Cronaca, Catania: Centro scommesse ritrovo di pregiudicati chiuso dal Questore di Catania.

La Polizia di Stato di Catania ha dato esecuzione a un provvedimento emesso dal Questore di Catania, Giuseppe Bellassai, che ha decretato la sospensione temporanea – ex art.100 T.U.L.P.S. – dell’attività di un centro scommesse nel quartiere di Nesima, disponendone la chiusura per 7 giorni.
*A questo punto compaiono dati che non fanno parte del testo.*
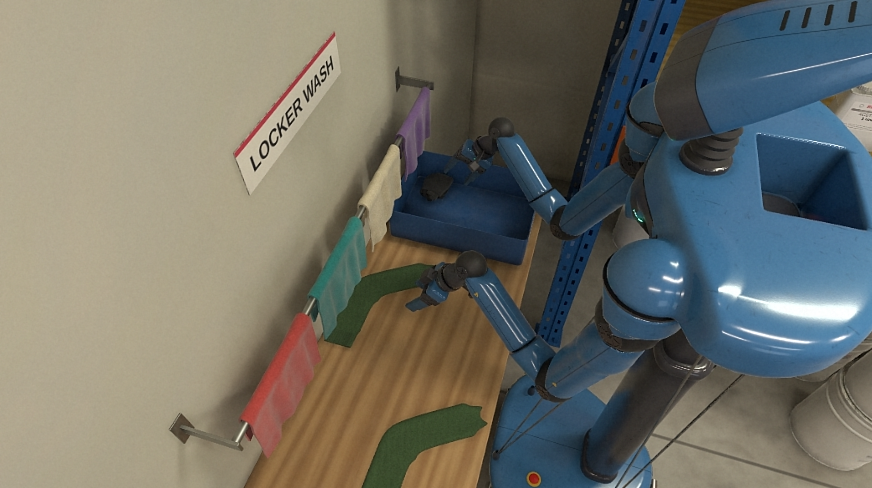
Il provvedimento è il risultato di specifici servizi di controllo del territorio disposti dal Questore di Catania negli esercizi commerciali della città, non solo al fine di verificare l’esatta osservanza delle norme di settore e di quelle preposte alla tutela della sicurezza dei pubblici locali e dei lavoratori in essi impiegati e della salute dei consumatori, ma anche per monitorarne le frequentazioni, nell’ambito della generale azione di prevenzione e di contrasto dei fenomeni criminali e di illegalità diffusa. Nel corso dei controlli eseguiti dai poliziotti delle volanti della Questura e del Commissariato di Nesima, sono stati identificati diversi clienti con precedenti giudiziari e di polizia, alcuni pregiudicati per reati di particolare gravità e allarme sociale, non di rado provenienti anche da altri quartieri e Comuni. Sulla base delle segnalazioni provenienti dal Commissariato di Nesima e al termine dell’istruttoria svolta dalla Divisione Polizia Amministrativa della Questura, che ha sviluppato ed analizzato i dati, le informazioni e gli accertamenti effettuati dai poliziotti, soprattutto in merito all’abituale frequentazione da parte di soggetti con precedenti di polizia, il Questore di Catania ha disposto la chiusura temporanea dell’attività. L’art.100 T.U.L.P.S., infatti, consente al Questore la chiusura per un periodo determinato “di un esercizio (…) che sia abituale ritrovo di persone pregiudicate”. Il provvedimento ha lo scopo di garantire l’ordine e la sicurezza dei cittadini e soprattutto le legittime aspirazioni a vivere in una comunità sicura, ove svolgere ordinatamente le proprie attività, nonché di costituire una garanzia per tutte quelle attività economiche che rispettano le norme. Ha, altresì, funzione deterrente nei confronti di persone ritenute pericolose, i quali, oltre ad essere privati di un luogo di abituale aggregazione, vengono avvertiti che la loro presenza in tale luogo è oggetto di attenzione da parte delle autorità. Le verifiche agli esercizi commerciali proseguiranno al fine di garantire il pieno rispetto delle regole a tutela dell’ordine e della sicurezza pubblica.